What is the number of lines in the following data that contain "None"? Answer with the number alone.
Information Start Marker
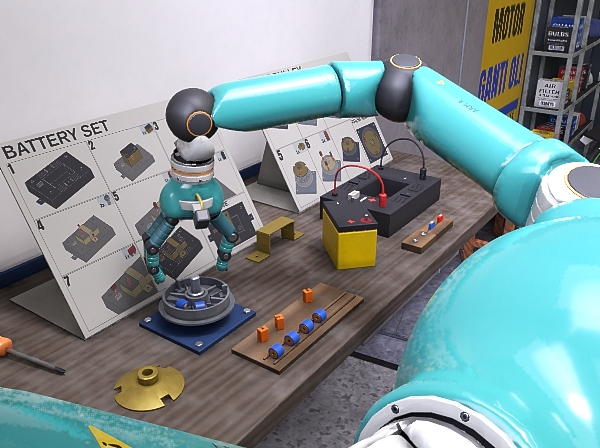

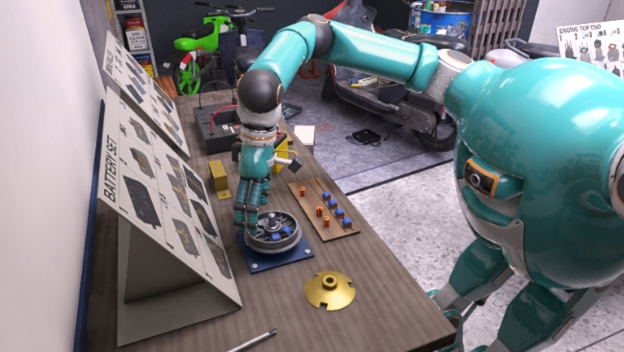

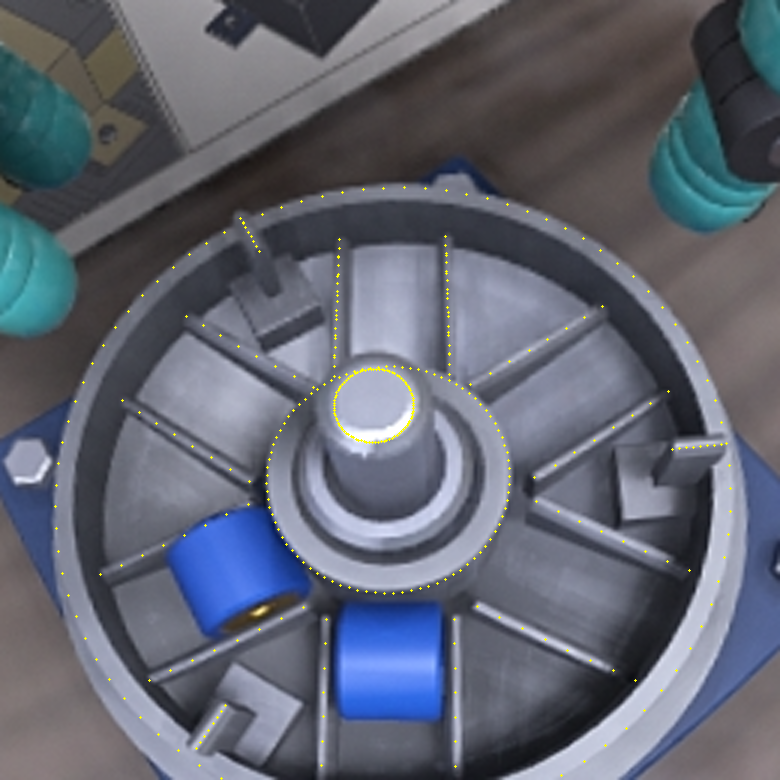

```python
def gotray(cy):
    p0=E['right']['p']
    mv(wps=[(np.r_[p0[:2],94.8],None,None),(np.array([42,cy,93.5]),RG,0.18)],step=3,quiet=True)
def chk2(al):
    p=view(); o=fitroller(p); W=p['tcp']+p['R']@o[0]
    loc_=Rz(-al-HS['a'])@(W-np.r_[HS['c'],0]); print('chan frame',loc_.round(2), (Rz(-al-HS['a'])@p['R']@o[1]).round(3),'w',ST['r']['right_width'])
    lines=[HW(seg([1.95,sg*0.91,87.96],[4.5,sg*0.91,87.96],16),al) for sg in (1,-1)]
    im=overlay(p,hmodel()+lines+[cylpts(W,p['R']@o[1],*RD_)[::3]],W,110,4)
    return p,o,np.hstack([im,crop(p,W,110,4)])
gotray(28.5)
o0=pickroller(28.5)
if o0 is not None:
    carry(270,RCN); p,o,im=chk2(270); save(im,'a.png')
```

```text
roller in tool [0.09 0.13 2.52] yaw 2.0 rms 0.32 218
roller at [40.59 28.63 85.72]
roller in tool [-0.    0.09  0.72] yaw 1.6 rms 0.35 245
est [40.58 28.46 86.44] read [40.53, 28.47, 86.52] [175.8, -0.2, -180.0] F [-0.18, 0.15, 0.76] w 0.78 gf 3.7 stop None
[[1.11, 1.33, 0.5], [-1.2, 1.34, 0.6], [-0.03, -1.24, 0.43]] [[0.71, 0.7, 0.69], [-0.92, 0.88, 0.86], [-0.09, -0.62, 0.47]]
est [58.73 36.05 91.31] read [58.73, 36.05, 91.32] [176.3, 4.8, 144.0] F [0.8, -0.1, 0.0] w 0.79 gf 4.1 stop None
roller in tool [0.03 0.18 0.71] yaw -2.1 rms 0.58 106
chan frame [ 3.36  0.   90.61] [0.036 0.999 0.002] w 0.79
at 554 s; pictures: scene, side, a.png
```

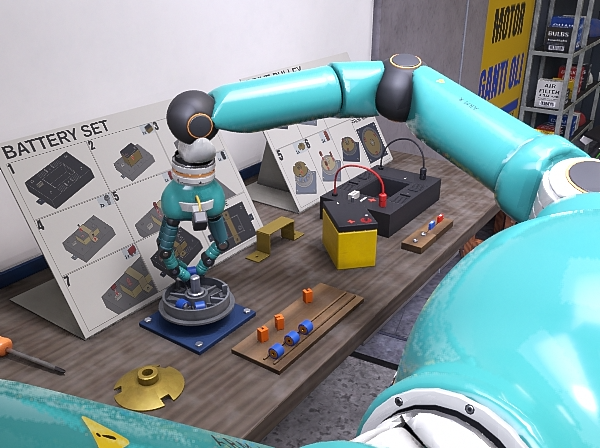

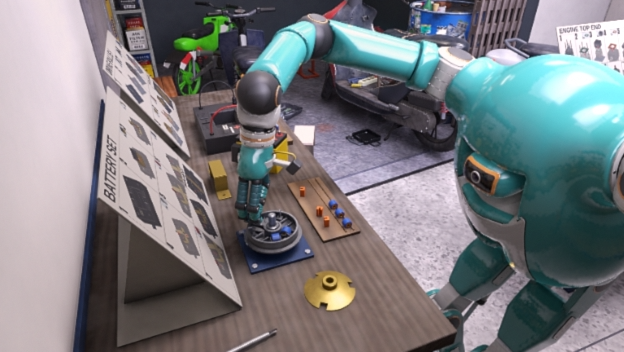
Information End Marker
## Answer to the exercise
4